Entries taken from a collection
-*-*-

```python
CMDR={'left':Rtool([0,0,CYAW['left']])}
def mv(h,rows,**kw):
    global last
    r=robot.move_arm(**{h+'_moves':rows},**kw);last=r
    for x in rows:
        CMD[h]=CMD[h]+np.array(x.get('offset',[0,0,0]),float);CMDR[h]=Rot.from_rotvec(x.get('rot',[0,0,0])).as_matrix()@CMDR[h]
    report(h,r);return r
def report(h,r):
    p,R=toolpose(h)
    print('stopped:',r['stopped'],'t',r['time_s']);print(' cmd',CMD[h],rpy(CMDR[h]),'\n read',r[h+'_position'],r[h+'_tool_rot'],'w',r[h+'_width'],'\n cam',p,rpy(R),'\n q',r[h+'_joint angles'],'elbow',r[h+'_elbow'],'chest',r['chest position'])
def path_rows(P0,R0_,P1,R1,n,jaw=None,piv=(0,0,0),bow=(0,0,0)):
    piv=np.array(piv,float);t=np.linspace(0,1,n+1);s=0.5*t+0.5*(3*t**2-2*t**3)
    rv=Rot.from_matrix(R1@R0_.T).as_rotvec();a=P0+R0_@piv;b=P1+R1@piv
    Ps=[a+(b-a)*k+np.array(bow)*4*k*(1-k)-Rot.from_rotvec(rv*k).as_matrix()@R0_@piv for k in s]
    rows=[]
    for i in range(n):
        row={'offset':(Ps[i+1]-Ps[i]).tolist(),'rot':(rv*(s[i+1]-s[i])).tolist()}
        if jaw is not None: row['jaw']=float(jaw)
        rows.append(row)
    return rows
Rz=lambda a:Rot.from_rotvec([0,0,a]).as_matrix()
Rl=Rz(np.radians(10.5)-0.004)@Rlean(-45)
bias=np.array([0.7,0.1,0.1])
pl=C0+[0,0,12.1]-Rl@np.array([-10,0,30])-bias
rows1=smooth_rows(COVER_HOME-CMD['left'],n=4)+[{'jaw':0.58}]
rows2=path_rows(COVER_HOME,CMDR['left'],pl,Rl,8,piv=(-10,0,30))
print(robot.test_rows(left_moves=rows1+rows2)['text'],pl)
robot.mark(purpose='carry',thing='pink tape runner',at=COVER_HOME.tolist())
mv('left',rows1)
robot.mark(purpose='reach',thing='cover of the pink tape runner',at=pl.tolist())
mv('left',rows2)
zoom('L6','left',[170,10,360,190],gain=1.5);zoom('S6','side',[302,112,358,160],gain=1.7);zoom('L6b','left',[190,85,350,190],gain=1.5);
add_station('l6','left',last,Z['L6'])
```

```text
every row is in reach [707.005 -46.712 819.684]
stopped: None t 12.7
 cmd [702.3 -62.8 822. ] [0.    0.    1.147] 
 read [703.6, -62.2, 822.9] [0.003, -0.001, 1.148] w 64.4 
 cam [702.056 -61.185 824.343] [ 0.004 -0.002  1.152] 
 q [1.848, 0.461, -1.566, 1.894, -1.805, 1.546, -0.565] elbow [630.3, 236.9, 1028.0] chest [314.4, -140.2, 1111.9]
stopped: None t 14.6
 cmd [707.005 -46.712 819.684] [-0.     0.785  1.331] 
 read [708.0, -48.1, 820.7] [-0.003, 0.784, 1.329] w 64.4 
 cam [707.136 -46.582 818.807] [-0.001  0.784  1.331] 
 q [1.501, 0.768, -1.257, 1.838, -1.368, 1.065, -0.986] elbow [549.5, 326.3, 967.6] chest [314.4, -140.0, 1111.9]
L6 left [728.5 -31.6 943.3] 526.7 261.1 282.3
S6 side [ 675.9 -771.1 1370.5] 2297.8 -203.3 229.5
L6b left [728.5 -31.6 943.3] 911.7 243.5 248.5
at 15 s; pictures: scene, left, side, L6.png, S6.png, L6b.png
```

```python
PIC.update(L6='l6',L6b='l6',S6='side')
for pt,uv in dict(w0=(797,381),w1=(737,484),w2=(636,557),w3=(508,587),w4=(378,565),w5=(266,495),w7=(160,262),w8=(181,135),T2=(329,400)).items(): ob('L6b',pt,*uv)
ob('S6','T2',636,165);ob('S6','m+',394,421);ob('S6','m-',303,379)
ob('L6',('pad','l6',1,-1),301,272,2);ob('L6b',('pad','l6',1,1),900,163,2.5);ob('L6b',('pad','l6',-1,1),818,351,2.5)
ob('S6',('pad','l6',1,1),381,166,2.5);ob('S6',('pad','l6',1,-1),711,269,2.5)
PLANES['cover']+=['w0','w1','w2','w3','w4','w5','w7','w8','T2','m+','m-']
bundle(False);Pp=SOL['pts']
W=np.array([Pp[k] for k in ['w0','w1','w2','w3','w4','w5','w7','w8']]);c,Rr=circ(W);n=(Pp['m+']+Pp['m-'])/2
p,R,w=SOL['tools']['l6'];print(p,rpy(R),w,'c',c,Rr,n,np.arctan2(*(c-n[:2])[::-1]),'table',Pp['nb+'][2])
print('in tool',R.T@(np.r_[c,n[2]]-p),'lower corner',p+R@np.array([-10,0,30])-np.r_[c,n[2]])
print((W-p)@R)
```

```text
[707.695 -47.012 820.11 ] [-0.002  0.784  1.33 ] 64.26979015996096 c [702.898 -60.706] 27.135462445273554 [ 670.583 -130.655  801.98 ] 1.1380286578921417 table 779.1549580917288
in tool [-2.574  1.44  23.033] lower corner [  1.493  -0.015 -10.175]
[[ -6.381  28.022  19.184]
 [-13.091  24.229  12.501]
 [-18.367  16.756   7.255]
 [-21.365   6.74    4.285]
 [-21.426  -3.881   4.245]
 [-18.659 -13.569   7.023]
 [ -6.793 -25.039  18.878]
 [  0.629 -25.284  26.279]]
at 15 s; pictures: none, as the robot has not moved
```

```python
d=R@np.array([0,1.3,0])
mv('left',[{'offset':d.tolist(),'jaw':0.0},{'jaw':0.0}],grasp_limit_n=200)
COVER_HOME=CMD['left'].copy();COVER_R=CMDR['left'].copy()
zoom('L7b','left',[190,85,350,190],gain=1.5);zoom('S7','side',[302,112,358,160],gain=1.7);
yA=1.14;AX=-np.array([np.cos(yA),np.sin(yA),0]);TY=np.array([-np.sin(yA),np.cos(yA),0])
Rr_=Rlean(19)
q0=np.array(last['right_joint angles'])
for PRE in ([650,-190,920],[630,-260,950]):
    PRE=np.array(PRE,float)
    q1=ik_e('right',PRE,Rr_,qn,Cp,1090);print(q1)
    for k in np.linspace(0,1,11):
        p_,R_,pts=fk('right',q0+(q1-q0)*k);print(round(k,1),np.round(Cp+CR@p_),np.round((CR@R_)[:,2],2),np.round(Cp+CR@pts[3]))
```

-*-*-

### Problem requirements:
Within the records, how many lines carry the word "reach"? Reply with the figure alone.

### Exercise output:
2